DNA contents of the YY crucian carp, A1 offspring, all male triploids, and all male tetraploids were measured via flow cytometry analysis to determine the ploidy of each fish. First, approximately 0.5 mL of blood was collected from the caudal vein of each fish using a syringe containing 100 units of sodium heparin. The blood samples were then diluted with ACD buffer to a proper concentration and stained with DAPI (Sigma) at room temperature for 10 min. Following filtration, DNA content measurement was performed in a Partec Cell Counter Analyzer.

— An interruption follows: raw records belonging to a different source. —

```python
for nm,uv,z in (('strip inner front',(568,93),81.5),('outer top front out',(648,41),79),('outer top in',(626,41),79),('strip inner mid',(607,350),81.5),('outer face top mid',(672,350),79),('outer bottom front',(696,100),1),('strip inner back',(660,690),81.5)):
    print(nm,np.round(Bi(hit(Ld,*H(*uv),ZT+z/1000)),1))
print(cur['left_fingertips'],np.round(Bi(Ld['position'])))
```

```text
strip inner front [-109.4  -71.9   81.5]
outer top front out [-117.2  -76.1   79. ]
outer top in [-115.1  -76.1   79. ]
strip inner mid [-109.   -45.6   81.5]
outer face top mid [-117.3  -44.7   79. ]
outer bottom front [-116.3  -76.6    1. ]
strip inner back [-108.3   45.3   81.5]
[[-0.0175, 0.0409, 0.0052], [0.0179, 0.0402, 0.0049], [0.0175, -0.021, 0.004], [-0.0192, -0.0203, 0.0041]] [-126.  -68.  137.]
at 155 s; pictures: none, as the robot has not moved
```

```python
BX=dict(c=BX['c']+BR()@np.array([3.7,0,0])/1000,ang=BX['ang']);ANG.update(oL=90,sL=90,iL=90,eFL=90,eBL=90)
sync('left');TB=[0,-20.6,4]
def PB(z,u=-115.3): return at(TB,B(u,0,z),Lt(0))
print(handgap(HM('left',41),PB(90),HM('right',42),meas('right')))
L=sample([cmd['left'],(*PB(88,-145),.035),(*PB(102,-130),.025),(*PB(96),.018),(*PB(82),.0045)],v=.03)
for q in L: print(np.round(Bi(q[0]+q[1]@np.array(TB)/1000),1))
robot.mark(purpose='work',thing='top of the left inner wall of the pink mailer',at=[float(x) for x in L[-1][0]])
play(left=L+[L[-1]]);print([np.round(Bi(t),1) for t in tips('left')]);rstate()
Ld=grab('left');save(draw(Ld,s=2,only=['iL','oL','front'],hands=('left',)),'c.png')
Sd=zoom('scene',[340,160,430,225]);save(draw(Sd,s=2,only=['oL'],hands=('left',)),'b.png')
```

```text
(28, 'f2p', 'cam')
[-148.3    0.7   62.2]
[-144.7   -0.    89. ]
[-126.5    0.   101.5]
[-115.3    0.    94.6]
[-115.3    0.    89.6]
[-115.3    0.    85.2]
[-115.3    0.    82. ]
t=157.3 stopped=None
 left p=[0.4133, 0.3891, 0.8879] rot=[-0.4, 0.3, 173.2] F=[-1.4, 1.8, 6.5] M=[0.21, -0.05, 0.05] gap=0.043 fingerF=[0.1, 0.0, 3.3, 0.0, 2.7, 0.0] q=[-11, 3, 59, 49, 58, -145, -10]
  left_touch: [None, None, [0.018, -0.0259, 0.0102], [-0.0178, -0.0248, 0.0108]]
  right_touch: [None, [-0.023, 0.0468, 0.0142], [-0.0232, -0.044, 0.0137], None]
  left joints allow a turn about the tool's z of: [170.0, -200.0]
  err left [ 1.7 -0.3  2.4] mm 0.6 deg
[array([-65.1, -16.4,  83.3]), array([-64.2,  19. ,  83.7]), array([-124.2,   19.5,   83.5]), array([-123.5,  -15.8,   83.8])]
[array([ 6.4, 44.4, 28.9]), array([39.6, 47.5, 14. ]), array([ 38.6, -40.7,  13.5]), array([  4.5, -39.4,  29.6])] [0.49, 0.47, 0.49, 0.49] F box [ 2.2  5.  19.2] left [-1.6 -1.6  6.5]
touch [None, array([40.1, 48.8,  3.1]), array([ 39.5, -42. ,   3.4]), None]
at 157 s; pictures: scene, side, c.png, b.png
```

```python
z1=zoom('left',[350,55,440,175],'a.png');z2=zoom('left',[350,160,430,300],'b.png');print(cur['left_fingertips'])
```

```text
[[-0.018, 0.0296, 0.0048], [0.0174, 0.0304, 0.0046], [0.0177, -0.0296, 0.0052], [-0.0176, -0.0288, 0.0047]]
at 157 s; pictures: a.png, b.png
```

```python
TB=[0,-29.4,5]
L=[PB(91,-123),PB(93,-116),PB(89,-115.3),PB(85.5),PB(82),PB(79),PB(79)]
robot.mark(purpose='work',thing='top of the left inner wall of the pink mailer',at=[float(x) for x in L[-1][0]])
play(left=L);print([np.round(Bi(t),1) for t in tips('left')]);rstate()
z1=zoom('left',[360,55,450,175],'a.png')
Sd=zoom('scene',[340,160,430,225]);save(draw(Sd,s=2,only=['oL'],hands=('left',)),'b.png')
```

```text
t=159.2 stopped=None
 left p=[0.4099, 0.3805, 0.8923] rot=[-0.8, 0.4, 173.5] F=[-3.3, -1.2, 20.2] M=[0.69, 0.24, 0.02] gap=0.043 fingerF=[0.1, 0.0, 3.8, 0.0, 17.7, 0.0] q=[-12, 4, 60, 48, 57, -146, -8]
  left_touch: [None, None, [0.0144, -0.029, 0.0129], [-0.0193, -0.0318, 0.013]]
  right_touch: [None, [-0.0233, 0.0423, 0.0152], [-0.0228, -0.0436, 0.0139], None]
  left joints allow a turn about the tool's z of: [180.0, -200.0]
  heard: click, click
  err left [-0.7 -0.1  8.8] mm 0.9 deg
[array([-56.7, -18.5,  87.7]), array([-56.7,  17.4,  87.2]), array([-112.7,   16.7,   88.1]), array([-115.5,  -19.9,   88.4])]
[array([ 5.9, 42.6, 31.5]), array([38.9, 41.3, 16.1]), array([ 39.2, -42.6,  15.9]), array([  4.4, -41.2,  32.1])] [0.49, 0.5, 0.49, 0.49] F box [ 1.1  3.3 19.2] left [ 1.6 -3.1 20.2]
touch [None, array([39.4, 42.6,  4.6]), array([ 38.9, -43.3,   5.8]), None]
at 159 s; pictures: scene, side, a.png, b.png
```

DNA contents of the sperm of the YY crucian carp and RCC were analyzed by similar ways with blood cells. Sperms were collected from each fish and diluted with PBS buffer to an appropriate concentration, followed by stained with DAPI, filtration, and measured by the Partec Cell Counter Analyzer.

Chromosome counting

The chromosomes of 12-month-old fish were prepared by peripheral blood cell cultivation according to the procedure reported by Xiao et al. [33]. For each fish, approximately 0.3 mL blood was collected with a syringe containing 0.2 mL 0.1 % sodium heparin. The blood cells were then cultured in RPMI-1640 (Invitrogen) supplemented with 15 % calf serum (Invitrogen) and incubated in a 5 % CO2 environment at 26° for 68–72 h. Colchicine was added to the medium for a 4 h incubation. The cells were harvested and hypotonically treated with 0.075 M KCl and then fixed in methanol-acetic acid (3:1, v/v) overnight with three changes. Chromosomes were prepared via dropping and air drying, then stained in 4 % Giemsa solution for 30 min, and finally examined microscopically.

Spermatozoa phenotype

The phenotype of spermatozoa was scanned according to Qin et al.[14]. Briefly, RCC and YY crucian carp semen was collected and fixed with 2.5 % glutaraldehyde solution, then with 1 % osmic acid solution. After dehydration, dropping, and desiccation, the sperm samples were subjected to atomized gilding for scanning electron microscopy (X-650 scan-electron micro-scope, Hitachi, Germany).

Statistical analysis

Analysis of variance and pairwise comparisons of the data were analyzed in SPSS Statistics 17.0.